Background: Errors in radiology reports may occur because of resident-to-attending discrepancies, speech recognition inaccuracies, and large workload. Large language models, such as GPT-4 (ChatGPT; OpenAI), may assist in generating reports.

Purpose: To assess effectiveness of GPT-4 in identifying common errors in radiology reports, focusing on performance, time, and cost-efficiency.

Materials and Methods: In this retrospective study, 200 radiology reports (radiography and cross-sectional imaging [CT and MRI]) were compiled between June 2023 and December 2023 at one institution. There were 150 errors from five common error categories (omission, insertion, spelling, side confusion, and other) intentionally inserted into 100 of the reports and used as the reference standard.

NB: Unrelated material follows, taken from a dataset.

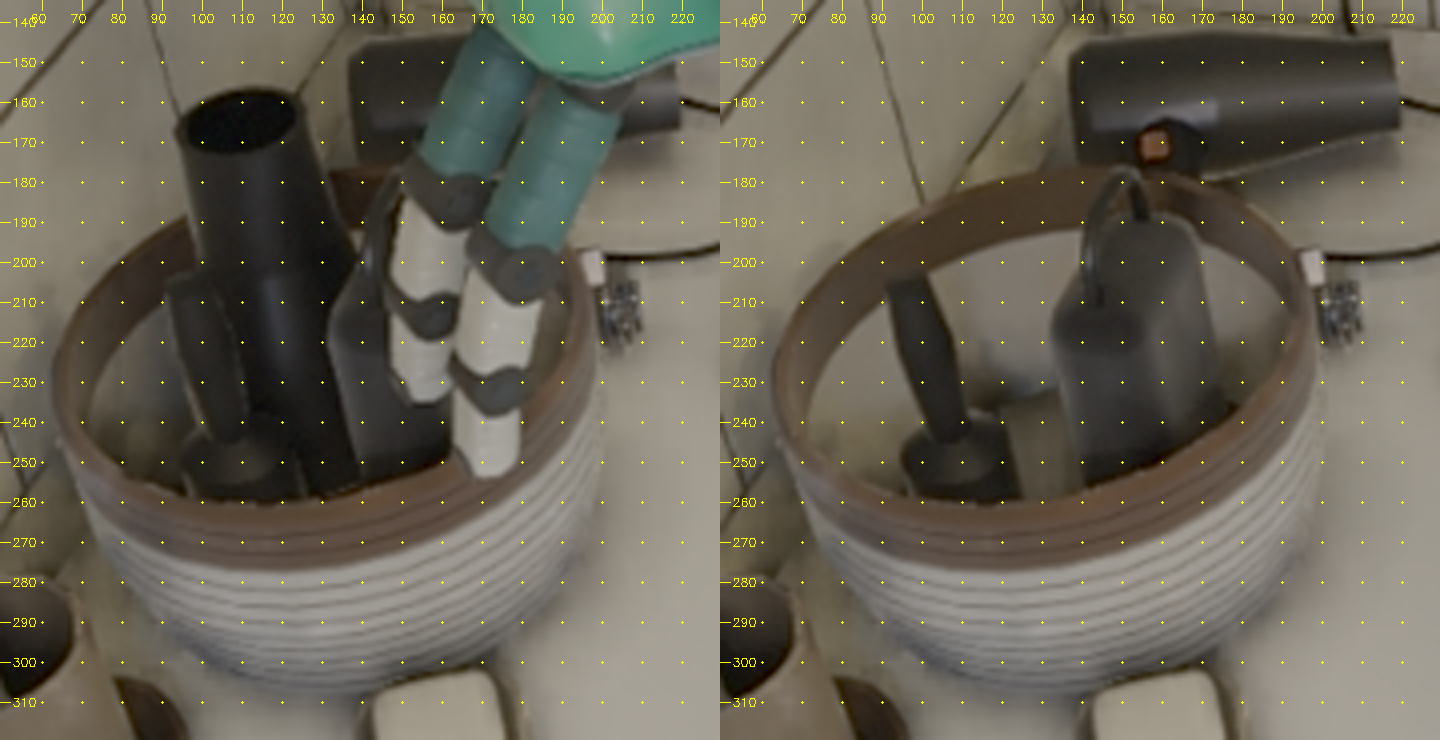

Six radiologists (two senior radiologists, two attending physicians, and two residents) and GPT-4 were tasked with detecting these errors. Overall error detection performance, error detection in the five error categories, and reading time were assessed using Wald χ2 tests and paired-sample t tests.

Results: GPT-4 (detection rate, 82.7%;124 of 150; 95% CI: 75.8, 87.9) matched the average detection performance of radiologists independent of their experience (senior radiologists, 89.3% [134 of 150; 95% CI: 83.4, 93.3]; attending physicians, 80.0% [120 of 150; 95% CI: 72.9, 85.6]; residents, 80.0% [120 of 150; 95% CI: 72.9, 85.6]; P value range, .522–.99). One senior radiologist outperformed GPT-4 (detection rate, 94.7%; 142 of 150; 95% CI: 89.8, 97.3; P = .006). GPT-4 required less processing time per radiology report than the fastest human reader in the study (mean reading time, 3.5 seconds ± 0.5 [SD] vs 25.1 seconds ± 20.1, respectively; P < .001; Cohen d = −1.08). The use of GPT-4 resulted in lower mean correction cost per report than the most cost-efficient radiologist ($0.03 ± 0.01 vs $0.42 ± 0.41; P < .001; Cohen d = −1.12).

Conclusion: The radiology report error detection rate of GPT-4 was comparable with that of radiologists, potentially reducing work hours and cost.